Zierkowski-Lenoir, Ludwik, 1803-1860, served in the army of the Congress Kingdom of Poland, attaining the rank of lieutenant before emigrating to France after the failure of the Polish uprising. In France he enrolled in the politically left-wing Polish Democratic Society in 1835, one of the many organizations seeking ways to restore and independent Polish state. By 1839 his personal convictions led him to join the conservative Hôtel Lambert organization headed by Prince Adam Czartoryski.
Despite some early doubts concerning his loyalties, Zwierkowski soon gained the confidence of the organization's leadership and received assignment as a field agent in the growing network of Czartoryski's diplomatic activities. Late in 1841, Zwierkowski established a permanent agency in Belgrade, subordinate to the Constantinople agency headed by Michal Czajkowski. In the guise of a French teacher under the pseudonym Lenoir, Zwierkowski's chief mission was to influence the Serbian government along the lines of Czartoryski's diplomacy: cooperation with the Ottoman government for the time being, while developing inner resources for future independence. While in Belgrade Lenoir witnessed the Serbian uprising of 1842 which established a new government and a new ruler, Alexander Karageorgevic. Despite his success in laying the foundation which strengthened the Hôtel Lambert's influence in Serbia prior to 1848, political problems and a growing personal fear for his position soon rendered Lenoir ineffective there. In 1843 Czartoryski replaced Lenoir with Frantisek Zach. Lenoir then undertook brief missions to Bosnia, establishing contact with the Bosnian Fransican order, and then to Circassia, where he was met with suspicion and suffered a life-threatening wound. He returned to Constantinople in 1846.
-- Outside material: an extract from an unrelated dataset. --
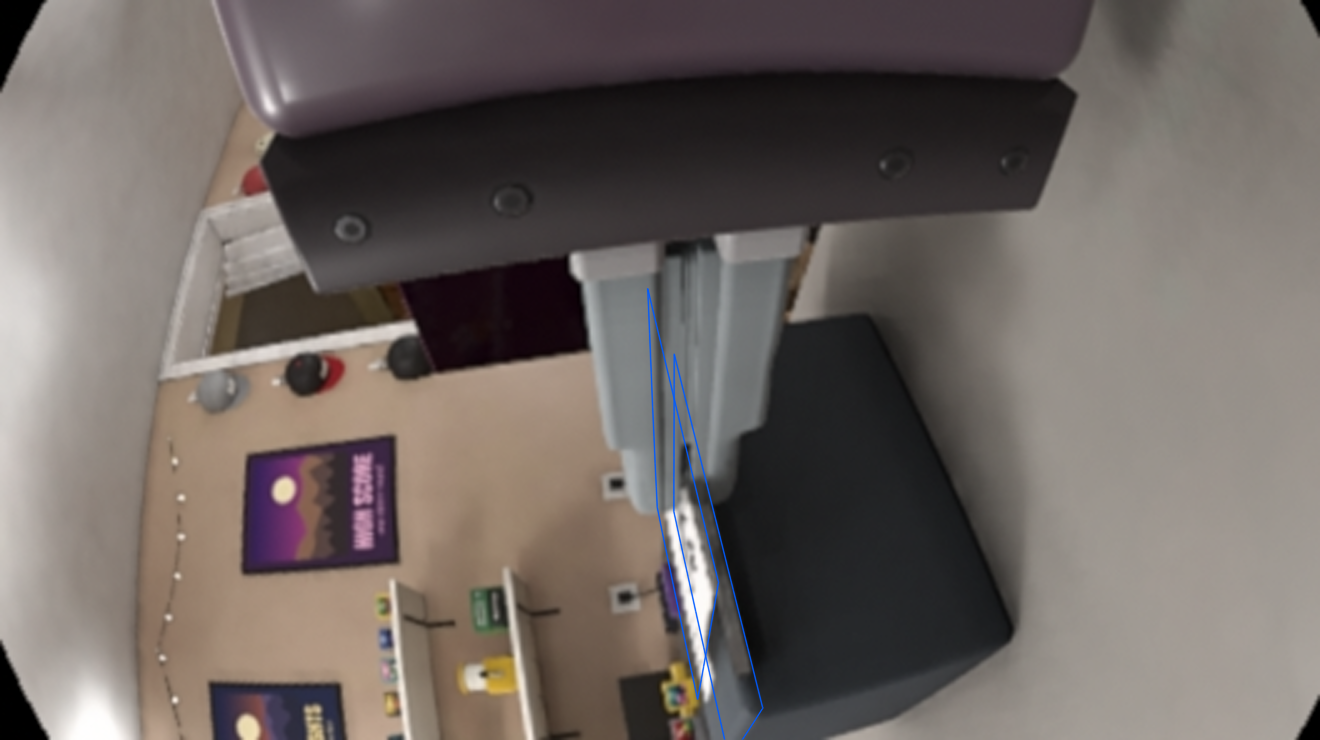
After the outbreak of the Vienna revolution, Zach's resignation as agent led Czartoryski to name Lenoir as his replacement to Belgrade, where he arrived in July. Although he remained as agent in the Balkans until 1850, Lenoir's second sojourn in Serbia was no more successful than his first. Work and events soon overwhelmed him and the entire organization. Lenoir's role included the charge to try to keep Serbia in adherance to Hôtel Lambert's policies of working with the Ottoman government while simultaneously cooperationg with the south Slavs under Austrian control, looking toward future unification under the Habsburgs. The unsettled political conditions, the growth of nationalism and political rivalries rendered such schemes impractical. As events moved forward elsewhere, Lenoir found himself attempting to implement compromises between the south Slavs, Hungarians and Italians against the Habsburgs; encouraging the establishment of a Hôtel Lambert agency in Budapest to forestall a Hungarian alliance with the Polish left-wing; advocating some sort of federation for the Hungarian crown lands; as well as seeking closer cooperation between the Croats and Serbs. Although some of these ideas at first seemed promising, they were, in fact, born of desperation, trying to retain some control and influence in a chaotic situation. With the loss of French support for the Hôtel Lambert's Balkan policies by 1849, Czartoryski's influence soon waned. Russian pressure forced Lenoir to leave the area in 1850.
Zwierkowski-Lenoir then returned to Paris, serving as Czartoryski's secretary, where he would use his intimate knowledge of south Slav affairs to good effect. After the outbreak of the Crimean War Zwierkowski again travelled east as a Hôtel Lambert agent. His activities included attempts to effect a compromise with Polish democratic elements active in the Ottoman Empire which were seeking western support for Polish independence. He achieved some success in helping to wrest Ottoman recognition of Circassian independence. After his return to Paris Zwierkowski took up the study of Sanskrit, later retiring to Geneva where he died.
Berry, Robert A. "Czartoryski and the Balkan Policies of the Hotel Lambert, 1832-1847." Ph.D. dissertation. Indiana, 1974.
Hahn, Hans Henning Aussenpolitik in der Emigration; Die Exildiplomatie Adam Jerzy Czartoryskis 1830-1840 Munich: R. Oldenbourg, 1978.
Handelsman, Marceli Adam Czartoryski 3 vols. Warsaw: Towarzystwo Naukowe Warszawskie, 1948-1950.
Kukiel, Marian Czartoryski and European Unity 1770-1861 Princeton: Princeton University Press, 1955.
Skowronek, Jerzy Polityka Balkanska Hotelu Lambert (1833-1856) Warsaw: Warsaw University Press, 1976.